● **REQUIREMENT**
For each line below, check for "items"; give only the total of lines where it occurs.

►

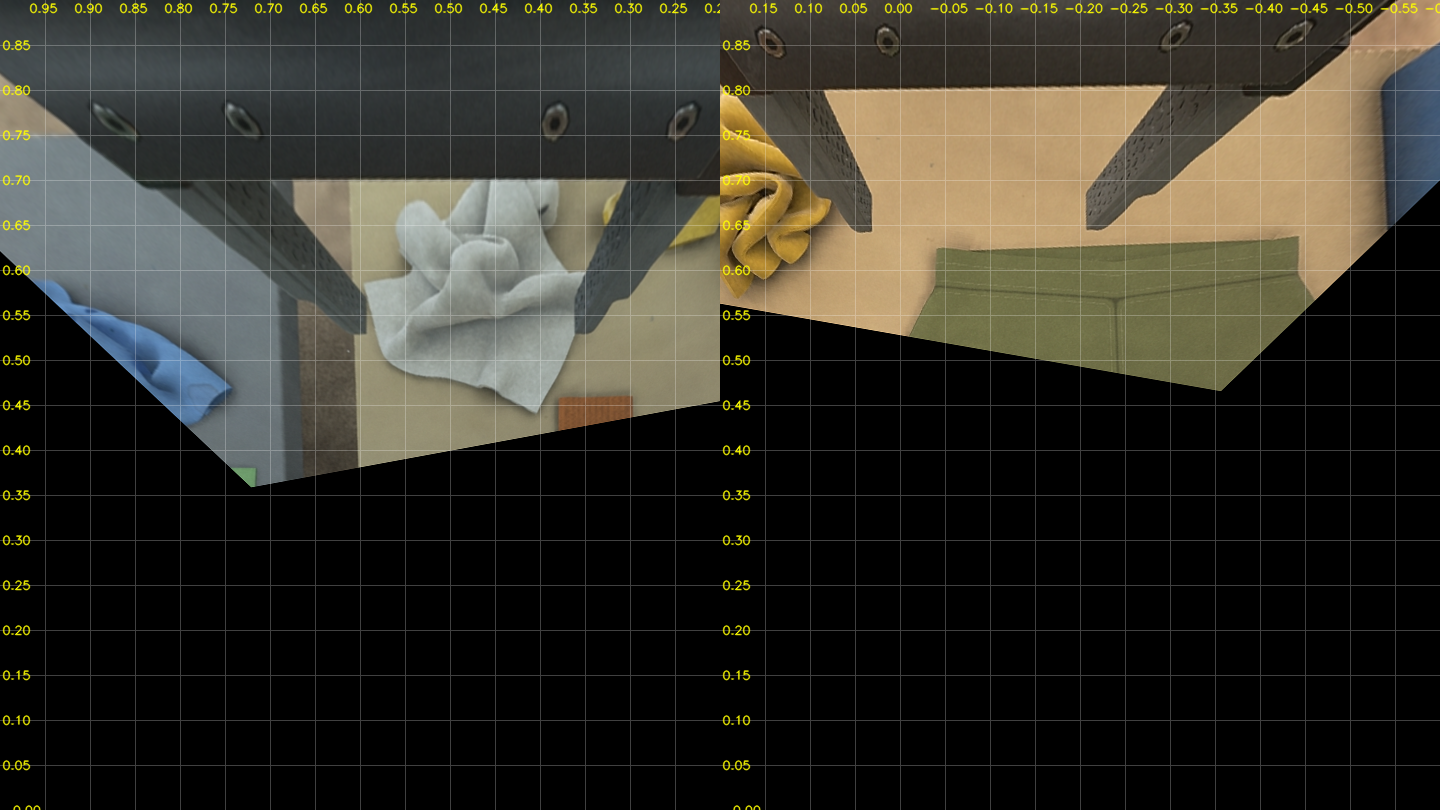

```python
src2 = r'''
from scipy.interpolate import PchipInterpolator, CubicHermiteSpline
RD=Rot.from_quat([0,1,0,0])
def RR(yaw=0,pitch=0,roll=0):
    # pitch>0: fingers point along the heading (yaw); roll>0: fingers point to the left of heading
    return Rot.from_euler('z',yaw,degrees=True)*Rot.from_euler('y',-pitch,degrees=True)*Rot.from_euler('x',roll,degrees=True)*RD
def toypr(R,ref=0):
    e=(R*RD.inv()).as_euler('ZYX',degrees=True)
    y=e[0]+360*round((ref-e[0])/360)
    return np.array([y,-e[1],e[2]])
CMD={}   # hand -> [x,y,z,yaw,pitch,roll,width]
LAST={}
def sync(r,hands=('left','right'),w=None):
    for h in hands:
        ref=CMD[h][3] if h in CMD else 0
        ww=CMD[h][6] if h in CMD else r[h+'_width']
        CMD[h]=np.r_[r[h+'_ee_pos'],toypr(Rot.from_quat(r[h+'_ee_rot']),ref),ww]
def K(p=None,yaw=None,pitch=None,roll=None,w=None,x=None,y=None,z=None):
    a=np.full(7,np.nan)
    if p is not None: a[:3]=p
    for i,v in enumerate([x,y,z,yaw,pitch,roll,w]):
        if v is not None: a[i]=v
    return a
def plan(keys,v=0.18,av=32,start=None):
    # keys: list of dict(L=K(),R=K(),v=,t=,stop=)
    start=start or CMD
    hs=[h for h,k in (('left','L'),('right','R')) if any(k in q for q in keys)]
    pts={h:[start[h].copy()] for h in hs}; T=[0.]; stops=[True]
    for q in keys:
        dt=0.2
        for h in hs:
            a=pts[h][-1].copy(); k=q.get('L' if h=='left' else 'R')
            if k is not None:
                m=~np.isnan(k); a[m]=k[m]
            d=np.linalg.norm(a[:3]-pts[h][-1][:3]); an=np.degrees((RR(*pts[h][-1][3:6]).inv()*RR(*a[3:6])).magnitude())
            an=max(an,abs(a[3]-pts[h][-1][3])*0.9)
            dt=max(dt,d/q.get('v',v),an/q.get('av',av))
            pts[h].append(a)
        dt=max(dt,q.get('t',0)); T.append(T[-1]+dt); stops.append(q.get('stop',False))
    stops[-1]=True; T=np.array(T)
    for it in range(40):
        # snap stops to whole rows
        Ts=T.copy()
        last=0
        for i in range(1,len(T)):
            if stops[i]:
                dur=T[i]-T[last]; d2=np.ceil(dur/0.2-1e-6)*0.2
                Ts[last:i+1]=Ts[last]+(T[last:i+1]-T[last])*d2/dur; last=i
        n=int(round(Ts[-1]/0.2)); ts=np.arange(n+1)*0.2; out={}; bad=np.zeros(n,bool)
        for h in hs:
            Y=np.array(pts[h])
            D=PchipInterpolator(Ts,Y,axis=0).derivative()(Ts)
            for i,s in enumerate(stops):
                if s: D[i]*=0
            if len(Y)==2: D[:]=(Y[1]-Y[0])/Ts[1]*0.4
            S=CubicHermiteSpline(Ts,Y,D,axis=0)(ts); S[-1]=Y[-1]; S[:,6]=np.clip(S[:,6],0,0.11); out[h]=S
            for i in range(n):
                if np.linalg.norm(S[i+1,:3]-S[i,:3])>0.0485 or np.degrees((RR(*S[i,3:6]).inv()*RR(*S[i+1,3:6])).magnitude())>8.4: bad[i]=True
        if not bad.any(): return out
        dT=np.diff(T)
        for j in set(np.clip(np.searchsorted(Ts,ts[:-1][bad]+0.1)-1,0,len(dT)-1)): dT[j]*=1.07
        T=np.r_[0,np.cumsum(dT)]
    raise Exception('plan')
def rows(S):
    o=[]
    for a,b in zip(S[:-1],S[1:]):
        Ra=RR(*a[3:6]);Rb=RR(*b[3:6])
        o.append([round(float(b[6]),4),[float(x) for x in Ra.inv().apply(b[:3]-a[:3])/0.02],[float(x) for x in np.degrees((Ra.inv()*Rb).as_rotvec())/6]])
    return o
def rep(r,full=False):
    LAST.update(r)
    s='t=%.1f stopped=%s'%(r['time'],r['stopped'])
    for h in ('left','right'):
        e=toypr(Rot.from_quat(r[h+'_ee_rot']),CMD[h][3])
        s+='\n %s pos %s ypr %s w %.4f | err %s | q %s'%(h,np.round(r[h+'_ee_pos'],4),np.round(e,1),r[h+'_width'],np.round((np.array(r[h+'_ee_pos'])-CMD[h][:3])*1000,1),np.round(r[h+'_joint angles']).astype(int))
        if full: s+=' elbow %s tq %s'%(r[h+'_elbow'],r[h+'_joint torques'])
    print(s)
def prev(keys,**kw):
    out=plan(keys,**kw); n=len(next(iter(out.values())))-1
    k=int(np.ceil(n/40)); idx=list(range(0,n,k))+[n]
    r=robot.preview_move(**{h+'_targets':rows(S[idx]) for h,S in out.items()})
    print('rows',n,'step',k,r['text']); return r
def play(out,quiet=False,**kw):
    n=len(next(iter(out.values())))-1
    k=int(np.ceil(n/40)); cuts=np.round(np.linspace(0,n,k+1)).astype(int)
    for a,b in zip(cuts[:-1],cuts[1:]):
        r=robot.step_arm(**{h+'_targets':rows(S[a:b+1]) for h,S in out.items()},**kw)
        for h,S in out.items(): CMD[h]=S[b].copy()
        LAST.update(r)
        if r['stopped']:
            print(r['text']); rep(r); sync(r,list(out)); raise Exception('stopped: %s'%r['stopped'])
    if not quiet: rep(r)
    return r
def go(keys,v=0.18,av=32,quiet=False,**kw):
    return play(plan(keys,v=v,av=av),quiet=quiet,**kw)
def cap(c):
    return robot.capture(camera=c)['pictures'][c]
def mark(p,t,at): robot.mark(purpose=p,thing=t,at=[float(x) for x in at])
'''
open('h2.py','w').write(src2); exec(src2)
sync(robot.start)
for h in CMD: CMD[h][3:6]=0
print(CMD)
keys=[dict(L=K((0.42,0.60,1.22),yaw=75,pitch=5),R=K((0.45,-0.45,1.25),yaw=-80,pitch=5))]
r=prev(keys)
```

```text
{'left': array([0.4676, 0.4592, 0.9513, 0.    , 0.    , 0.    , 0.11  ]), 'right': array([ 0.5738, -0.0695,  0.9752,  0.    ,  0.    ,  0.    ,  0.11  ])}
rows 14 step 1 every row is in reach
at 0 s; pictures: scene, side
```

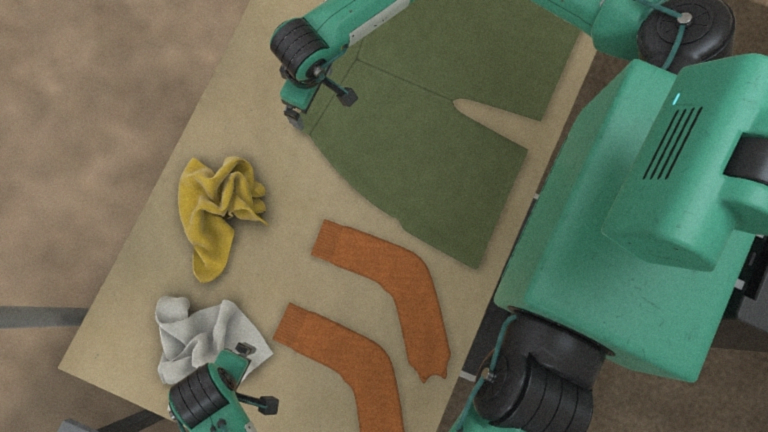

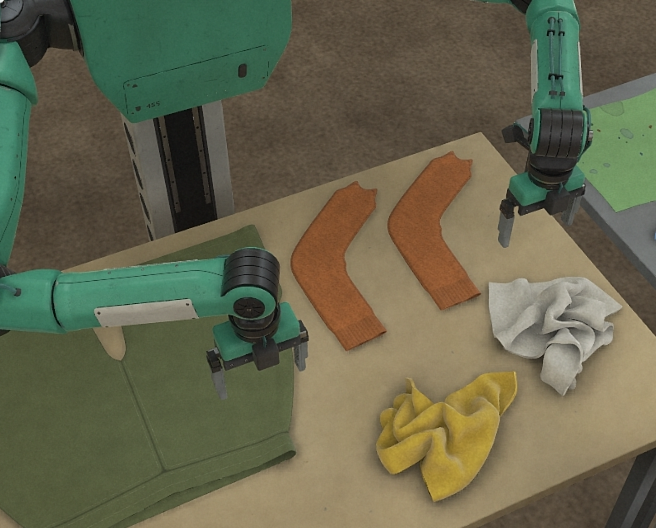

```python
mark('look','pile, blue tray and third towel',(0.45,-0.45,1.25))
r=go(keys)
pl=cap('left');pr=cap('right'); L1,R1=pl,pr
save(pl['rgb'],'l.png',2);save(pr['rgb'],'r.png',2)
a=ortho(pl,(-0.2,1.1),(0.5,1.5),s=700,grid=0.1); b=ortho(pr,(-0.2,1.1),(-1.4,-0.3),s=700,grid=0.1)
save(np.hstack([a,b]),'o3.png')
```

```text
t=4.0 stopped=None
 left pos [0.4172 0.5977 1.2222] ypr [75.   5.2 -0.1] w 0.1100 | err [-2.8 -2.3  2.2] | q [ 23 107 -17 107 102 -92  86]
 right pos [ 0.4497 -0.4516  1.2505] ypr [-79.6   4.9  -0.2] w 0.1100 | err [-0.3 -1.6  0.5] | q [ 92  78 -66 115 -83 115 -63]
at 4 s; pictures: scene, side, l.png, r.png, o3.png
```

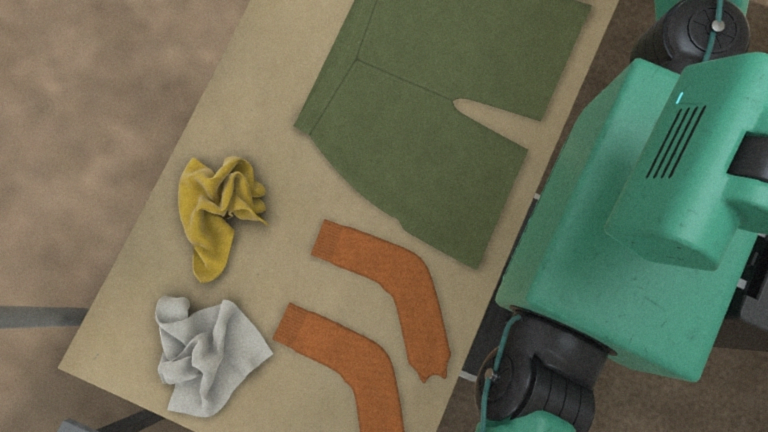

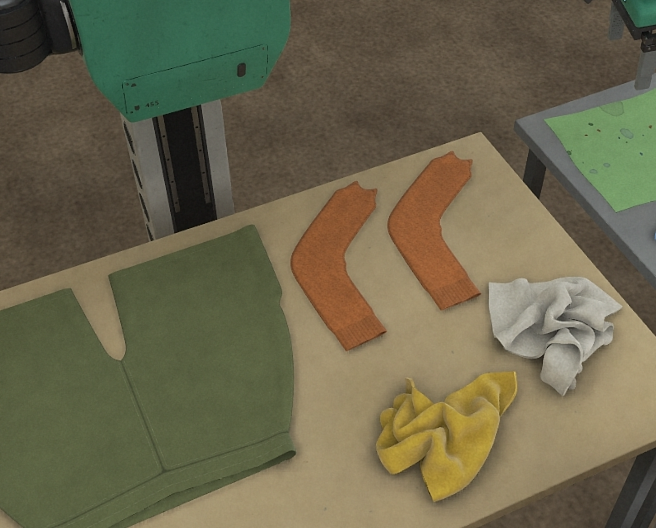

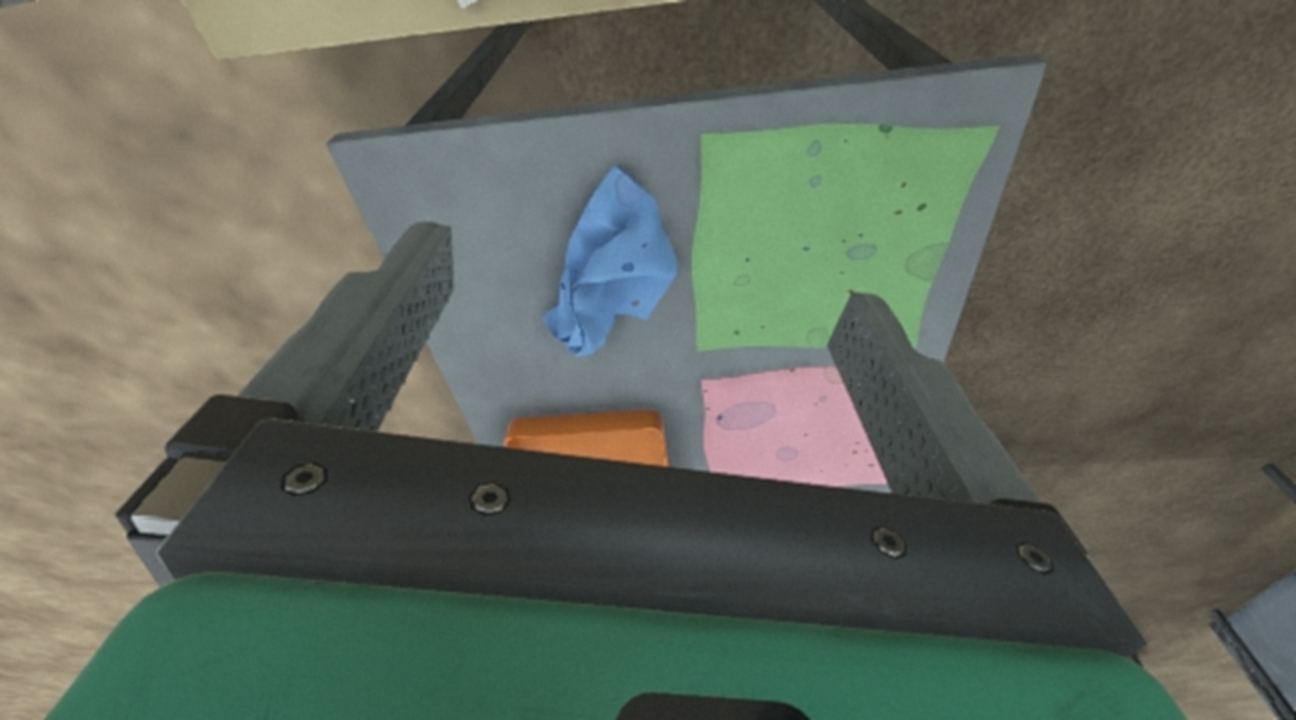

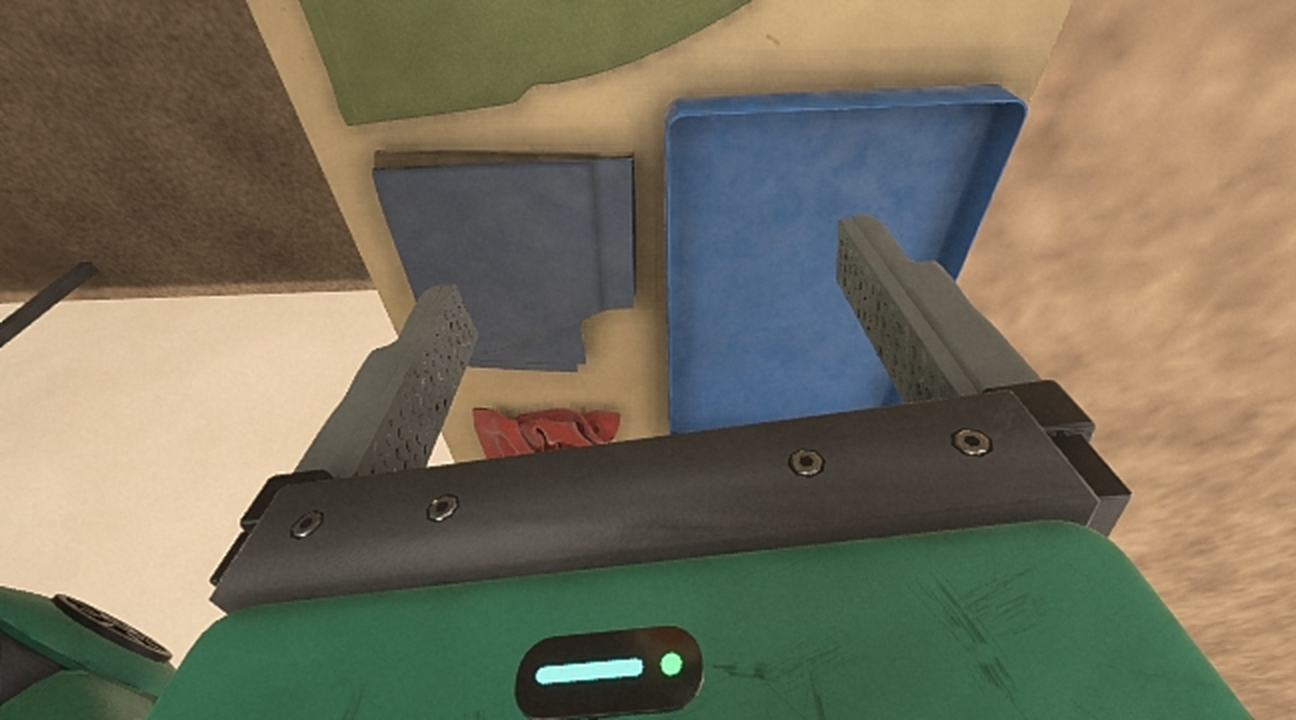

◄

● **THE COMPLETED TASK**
3